Procédure contentieuse antérieure :

La SARL Agence des consommations énergétiques (ACE) a demandé au tribunal administratif de Melun de prononcer la décharge, en droits et pénalités, de la cotisation supplémentaire d'impôt sur les sociétés à laquelle elle a été assujettie au titre de l'exercice clos le 31 décembre 2014 et des rappels de taxe sur la valeur ajoutée qui lui ont été réclamés pour la période du 1er janvier 2014 au 31 décembre 2015.

Par un jugement n° 1907189 du 22 juin 2023, le tribunal administratif de Melun a rejeté cette demande.

Procédure devant la Cour :

Par une requête, enregistrée le 18 août 2023, la SARL Agence des consommations énergétiques, représenté par Me Marshall, demande à la cour :

1°) d'annuler le jugement n° 1907189/3 du 22 juin 2023 du tribunal administratif de Melun ;

2°) de prononcer la décharge, en droits et pénalités, des impositions supplémentaires mises à sa charge ;

3°) de mettre à la charge de l'Etat la somme de 3 500 euros en application de l'article L. 761-1 du code de justice administrative.

Elle soutient que :

- les impositions litigieuses ont été établies à la suite d'une procédure irrégulière, l'administration ayant méconnu les dispositions de l'article L. 76 B du livre des procédures fiscales ;

- c'est à tort que le service a remis en cause la déductibilité des factures émises par les prestataires de centres d'appels dès lors notamment que les factures produites comportent toutes les mentions obligatoires et sont suffisamment explicites, et qu'elle justifie de la réalité des prestations réalisées par ces sociétés ;

- les rappels de taxe sur la valeur ajoutée ne sont pas justifiés dès lors que les factures de ces prestataires ne sont pas fictives ;

- l'application de la majoration de 40 % pour manquement délibéré n'est pas justifiée.

Par un mémoire en défense, enregistré le 14 novembre 2023, le ministre de l'économie, des finances et de la souveraineté industrielle et numérique conclut au rejet de la requête de la SARL Agence des consommations énergétiques.

Il soutient que les moyens de la requête ne sont pas fondés.

Vu les autres pièces du dossier.

Vu :

- le code général des impôts et le livre des procédures fiscales ;

- le code de justice administrative.

Les parties ont été régulièrement averties du jour de l'audience.

Ont été entendus au cours de l'audience publique :

- le rapport de Mme Zeudmi Sahraoui,

- et les conclusions de Mme Jurin, rapporteure publique.

Considérant ce qui suit :

1. La SARL Agence des consommations énergétiques, qui exerce l'activité de réalisation de travaux d'installation d'équipements thermiques et de climatisation, a fait l'objet d'une vérification de comptabilité portant sur la période du 1er janvier 2013 au 31 décembre 2015 à l'issue de laquelle l'administration lui a notifié, par une proposition de rectification du 27 décembre 2016, des cotisations supplémentaires d'impôt sur les sociétés au titre de l'exercice clos en 2014 et des rappels de taxe sur la valeur ajoutée au titre de la période 1er janvier 2014 au 31 décembre 2015. Ces impositions supplémentaires ont été assorties de la majoration pour manquement délibéré et des intérêts de retard.
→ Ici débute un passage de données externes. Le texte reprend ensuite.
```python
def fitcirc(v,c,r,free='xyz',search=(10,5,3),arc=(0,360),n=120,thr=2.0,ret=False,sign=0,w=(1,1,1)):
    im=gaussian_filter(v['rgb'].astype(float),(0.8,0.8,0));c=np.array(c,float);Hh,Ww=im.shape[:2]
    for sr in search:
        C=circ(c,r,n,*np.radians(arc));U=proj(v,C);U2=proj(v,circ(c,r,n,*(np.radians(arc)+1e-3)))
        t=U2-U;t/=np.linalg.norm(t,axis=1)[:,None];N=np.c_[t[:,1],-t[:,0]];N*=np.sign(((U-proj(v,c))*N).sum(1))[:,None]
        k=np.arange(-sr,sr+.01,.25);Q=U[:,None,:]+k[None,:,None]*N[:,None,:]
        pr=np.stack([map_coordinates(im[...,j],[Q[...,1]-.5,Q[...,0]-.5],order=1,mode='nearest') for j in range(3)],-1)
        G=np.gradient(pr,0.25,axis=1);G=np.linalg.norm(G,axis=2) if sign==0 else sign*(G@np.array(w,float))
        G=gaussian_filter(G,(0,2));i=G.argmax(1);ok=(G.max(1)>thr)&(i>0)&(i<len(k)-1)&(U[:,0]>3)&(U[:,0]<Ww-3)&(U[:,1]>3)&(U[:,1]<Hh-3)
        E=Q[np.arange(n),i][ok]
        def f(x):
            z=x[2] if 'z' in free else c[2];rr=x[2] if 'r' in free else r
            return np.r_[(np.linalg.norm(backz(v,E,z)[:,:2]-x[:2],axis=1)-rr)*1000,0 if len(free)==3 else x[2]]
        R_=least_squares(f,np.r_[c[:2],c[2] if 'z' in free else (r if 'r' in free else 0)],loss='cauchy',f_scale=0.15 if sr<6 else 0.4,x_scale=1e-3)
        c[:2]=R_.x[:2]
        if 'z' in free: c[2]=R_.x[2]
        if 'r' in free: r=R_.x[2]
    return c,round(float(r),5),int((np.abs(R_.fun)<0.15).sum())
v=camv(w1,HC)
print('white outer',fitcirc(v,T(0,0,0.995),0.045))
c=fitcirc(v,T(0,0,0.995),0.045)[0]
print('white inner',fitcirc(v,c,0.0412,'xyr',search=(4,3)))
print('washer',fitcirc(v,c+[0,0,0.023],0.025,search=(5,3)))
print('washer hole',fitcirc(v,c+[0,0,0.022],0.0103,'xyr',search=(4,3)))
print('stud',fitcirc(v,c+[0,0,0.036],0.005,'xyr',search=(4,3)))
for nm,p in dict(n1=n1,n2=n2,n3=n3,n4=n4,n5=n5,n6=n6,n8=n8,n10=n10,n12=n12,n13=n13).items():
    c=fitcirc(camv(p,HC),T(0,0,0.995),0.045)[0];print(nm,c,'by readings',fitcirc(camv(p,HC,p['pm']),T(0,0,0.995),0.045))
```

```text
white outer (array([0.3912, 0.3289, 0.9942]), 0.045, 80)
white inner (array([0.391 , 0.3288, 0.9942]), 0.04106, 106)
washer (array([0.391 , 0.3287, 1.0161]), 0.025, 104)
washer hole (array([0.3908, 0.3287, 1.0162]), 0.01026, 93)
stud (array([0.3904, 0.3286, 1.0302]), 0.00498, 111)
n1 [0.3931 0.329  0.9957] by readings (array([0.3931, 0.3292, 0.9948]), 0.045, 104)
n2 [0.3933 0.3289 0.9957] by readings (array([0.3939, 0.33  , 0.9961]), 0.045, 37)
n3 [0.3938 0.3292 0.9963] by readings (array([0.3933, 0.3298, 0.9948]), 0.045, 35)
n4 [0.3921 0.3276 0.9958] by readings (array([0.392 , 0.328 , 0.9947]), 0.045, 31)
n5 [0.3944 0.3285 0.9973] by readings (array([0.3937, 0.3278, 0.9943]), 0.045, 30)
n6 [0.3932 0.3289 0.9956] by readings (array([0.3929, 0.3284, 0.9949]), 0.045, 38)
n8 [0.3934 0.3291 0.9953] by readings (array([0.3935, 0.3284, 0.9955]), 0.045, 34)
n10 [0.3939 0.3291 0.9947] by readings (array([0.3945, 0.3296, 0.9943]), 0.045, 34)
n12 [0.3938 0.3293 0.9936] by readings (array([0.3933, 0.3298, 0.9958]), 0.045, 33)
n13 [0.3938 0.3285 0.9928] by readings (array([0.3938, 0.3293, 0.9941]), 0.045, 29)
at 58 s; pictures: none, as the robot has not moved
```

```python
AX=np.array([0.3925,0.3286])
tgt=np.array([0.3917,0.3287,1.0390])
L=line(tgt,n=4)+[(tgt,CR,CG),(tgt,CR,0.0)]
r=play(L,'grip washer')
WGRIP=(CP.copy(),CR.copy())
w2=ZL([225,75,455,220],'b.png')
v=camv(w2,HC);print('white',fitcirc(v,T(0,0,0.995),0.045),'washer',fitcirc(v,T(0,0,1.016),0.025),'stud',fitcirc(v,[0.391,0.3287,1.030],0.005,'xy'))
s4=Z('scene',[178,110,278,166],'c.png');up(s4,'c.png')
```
La SARL ACE relève appel du jugement par lequel le tribunal administratif de Melun a rejeté sa demande tendant à la décharge de ces impositions, intérêts de retard et majorations.

Sur la régularité de la procédure d'imposition :

2. Aux termes de l'article L. 76 B du livre des procédures fiscales : " L'administration est tenue d'informer le contribuable de la teneur et de l'origine des renseignements et documents obtenus de tiers sur lesquels elle s'est fondée pour établir l'imposition faisant l'objet de la proposition prévue au premier alinéa de l'article L. 57 ou de la notification prévue à l'article L. 76. Elle communique, avant la mise en recouvrement, une copie des documents susmentionnés au contribuable qui en fait la demande. ". Il incombe à l'administration, quelle que soit la procédure d'imposition mise en œuvre, et à tout moment avant la mise en recouvrement, d'informer le contribuable dont elle envisage soit de rehausser, soit d'arrêter d'office les bases d'imposition, de l'origine et de la teneur des renseignements, obtenus auprès de tiers, qu'elle a utilisés pour établir les impositions, avec une précision suffisante pour permettre à l'intéressé, notamment, de discuter utilement leur provenance ou de demander, avant la mise en recouvrement des impositions qui en procèdent, que les documents qui, le cas échéant, contiennent ces renseignements soient mis à sa disposition. L'obligation ainsi faite à l'administration fiscale de tenir à la disposition du contribuable qui le demande, avant la mise en recouvrement d'impositions établies au terme d'une procédure de rectification contradictoire ou par voie d'imposition d'office, les documents ou copies de documents qui contiennent les renseignements qu'elle a utilisés pour procéder aux redressements correspondants, sauf dans le cas où ces renseignements sont librement accessibles au public, permet au contribuable de vérifier l'authenticité de ces documents et d'en discuter la teneur ou la portée et constitue ainsi une garantie pour l'intéressé. Cette obligation ne peut toutefois porter que sur les documents originaux ou les copies de ces documents effectivement détenus par les services fiscaux. Par suite, dans le cas où l'administration, dans l'exercice de son droit de communication, a pris des copies des documents détenus par un autre service, elle est tenue, en principe, de mettre l'intégralité de ces copies à la disposition du contribuable.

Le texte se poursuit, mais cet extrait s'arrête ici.